In April 1988, Jessica received a request from PTL's legal department for the $160,000 remaining in the trust fund. At that point, Jessica was unaware that the fund was intact. Jerry Falwell had assured her that it no longer existed. When she learned that the PTL was trying to take over the fund, Jessica said, "I'd be glad to help, if only the PTL would tell me how it would be used. I didn't want them buying Jacuzzis with it. I'd gladly have given the money to PTL if it would be used to save the ministry. Then I read in the paper that the PTL could never accept help from Jessica Hahn, a sinner who lives in Hugh Hefner's house. Well, they did ask for my help. I have their request in writing."
Jessica says she looks for God on her own, without benefit of television clergy.
"I'm not worshiping through any man or any ministry, but my relationship with God hasn't changed. I talk to Him all the time."
She would like to have a church to attend but knows she would be unwelcome at Full Gospel Tabernacle back home in Massapequa. Driving up and down the California coast, pained by its occasional resemblance to song Island, she has searched for a house of worship. She has walked into a few, between services, ever ready to turn and run lest she be recognized, pointed at and cast out again, but has yet to find a church to call her own.
Among the "sinners and centerfolds" at Playboy Mansion West, she walks, prays for guidance and gathers her strength in preparation for the next chapter in the life of the most famous church lady of the tele-vangelical age.
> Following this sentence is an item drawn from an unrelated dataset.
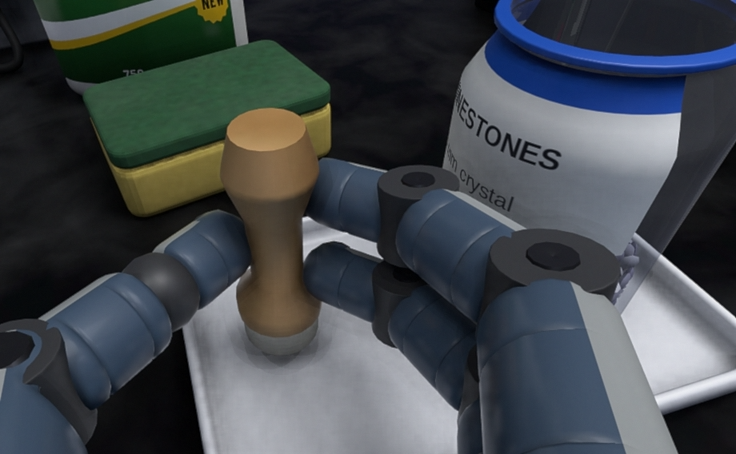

"I would like to make up for the hurt so many people have felt--those whose faith got shaken by these scandals--to touch their lives. I would like to reach out to all the people who have hurt like I have hurt, and searched like I have searched, and are close to giving up hope. I would like to tell them that there's always a way out. Just when you think your story is over, there's a miracle around the corner. Don't give up hope. Just look up--that's where your source is, where to find your strength."
The next chapter may be the most unlikely of all. "I can hear people saying, 'Jessica, are you talking about preaching?' All I know is, I have a message. If God wants that message to be heard, He'll take care of everything. He always does."
"'I know I'll always be controversial, whether I wear a choir gown or nothing at all.' "
"I don't agree with all the preachers who say sex is dirty. It may be the best thing God created. It's like a taste of heaven. There's something for the preachers to think about!"